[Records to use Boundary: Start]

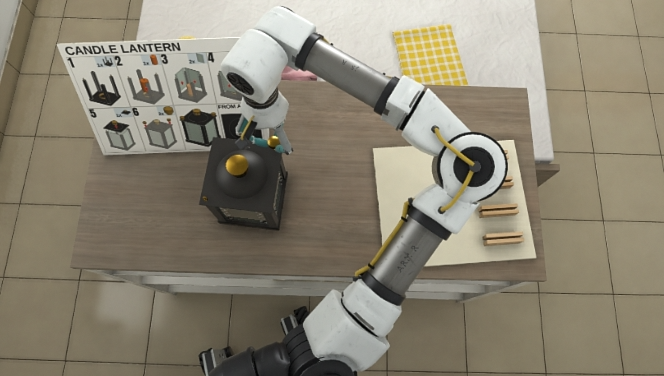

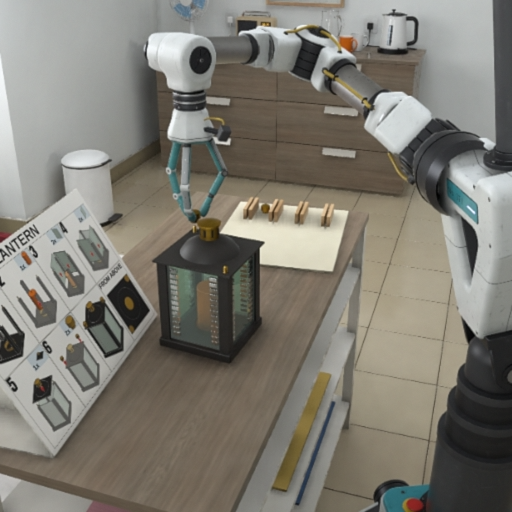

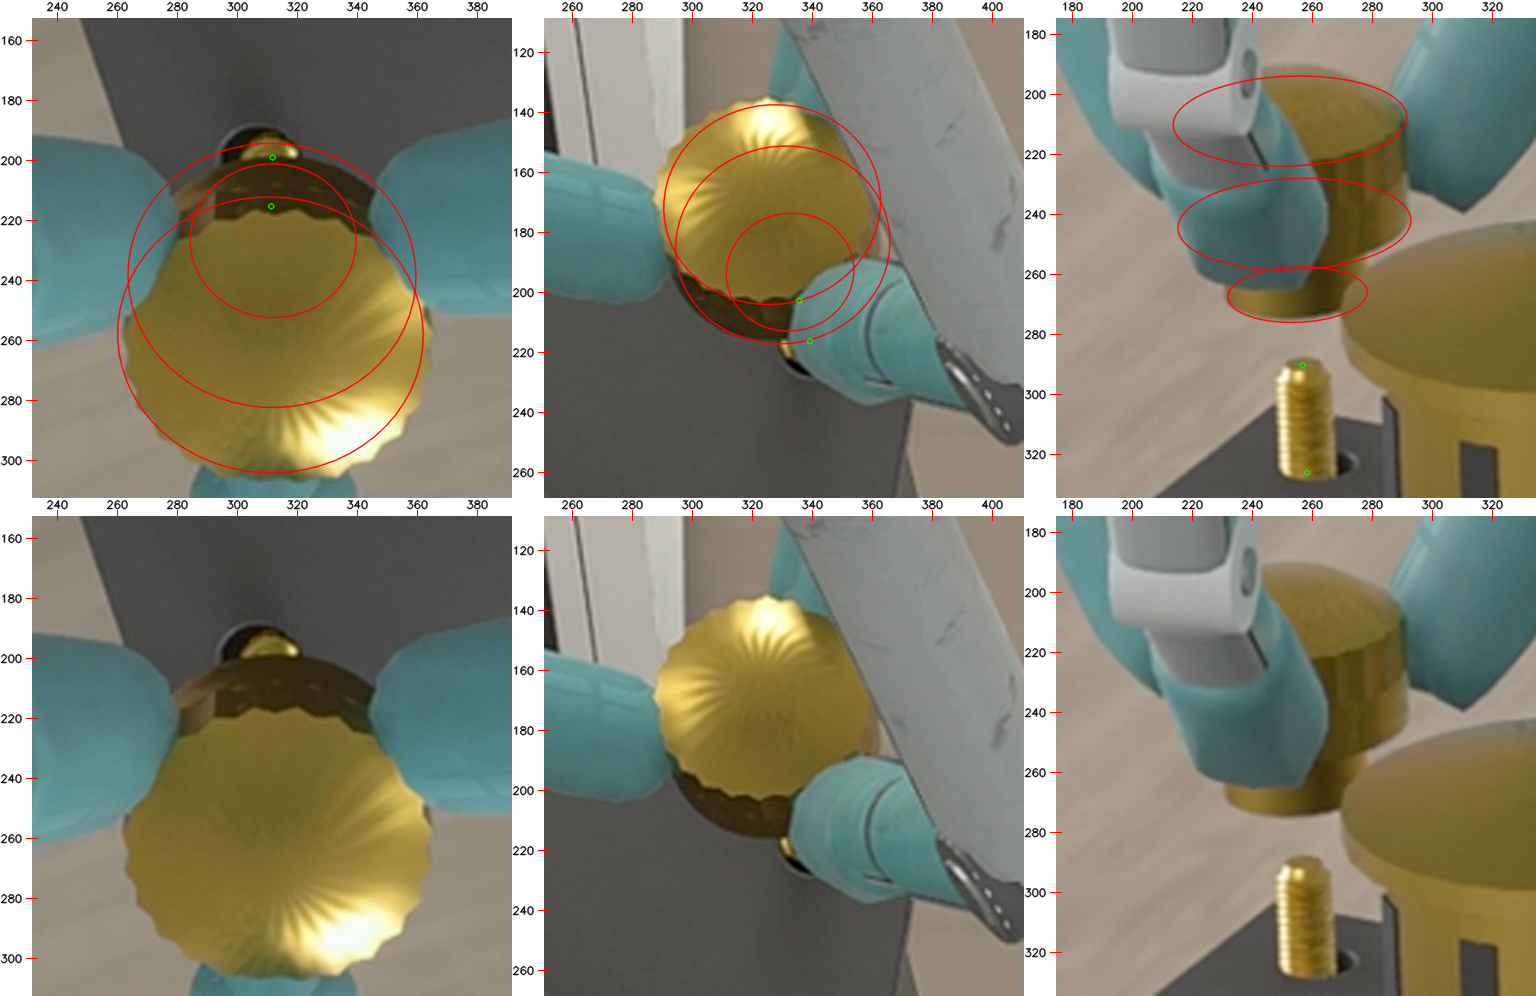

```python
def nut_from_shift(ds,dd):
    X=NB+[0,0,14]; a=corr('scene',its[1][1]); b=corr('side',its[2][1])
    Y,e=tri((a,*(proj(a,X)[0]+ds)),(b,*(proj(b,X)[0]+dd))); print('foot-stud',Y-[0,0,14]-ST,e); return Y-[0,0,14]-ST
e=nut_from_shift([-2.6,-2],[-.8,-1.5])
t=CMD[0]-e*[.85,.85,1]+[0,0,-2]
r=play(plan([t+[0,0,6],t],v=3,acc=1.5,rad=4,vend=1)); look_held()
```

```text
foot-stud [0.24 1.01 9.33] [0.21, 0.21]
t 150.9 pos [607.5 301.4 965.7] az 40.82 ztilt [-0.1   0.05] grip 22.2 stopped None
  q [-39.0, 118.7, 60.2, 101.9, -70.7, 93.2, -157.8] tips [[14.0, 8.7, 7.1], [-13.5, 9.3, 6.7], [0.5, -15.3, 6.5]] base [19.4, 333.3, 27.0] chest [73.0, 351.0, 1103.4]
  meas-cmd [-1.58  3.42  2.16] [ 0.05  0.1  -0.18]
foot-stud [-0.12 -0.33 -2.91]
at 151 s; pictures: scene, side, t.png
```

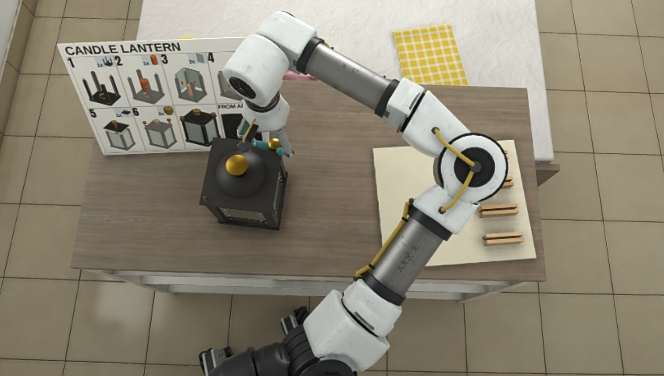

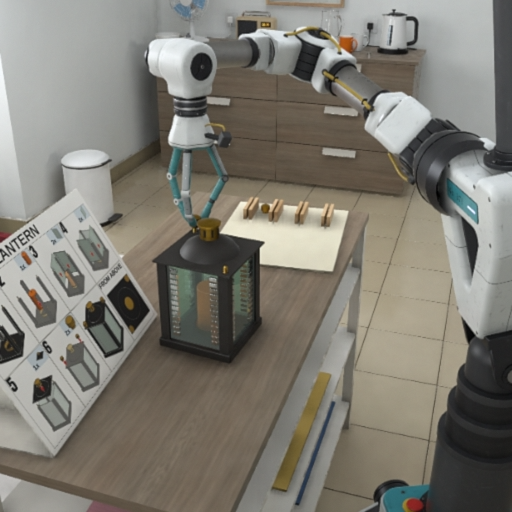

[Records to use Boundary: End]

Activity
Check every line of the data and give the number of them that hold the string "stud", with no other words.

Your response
3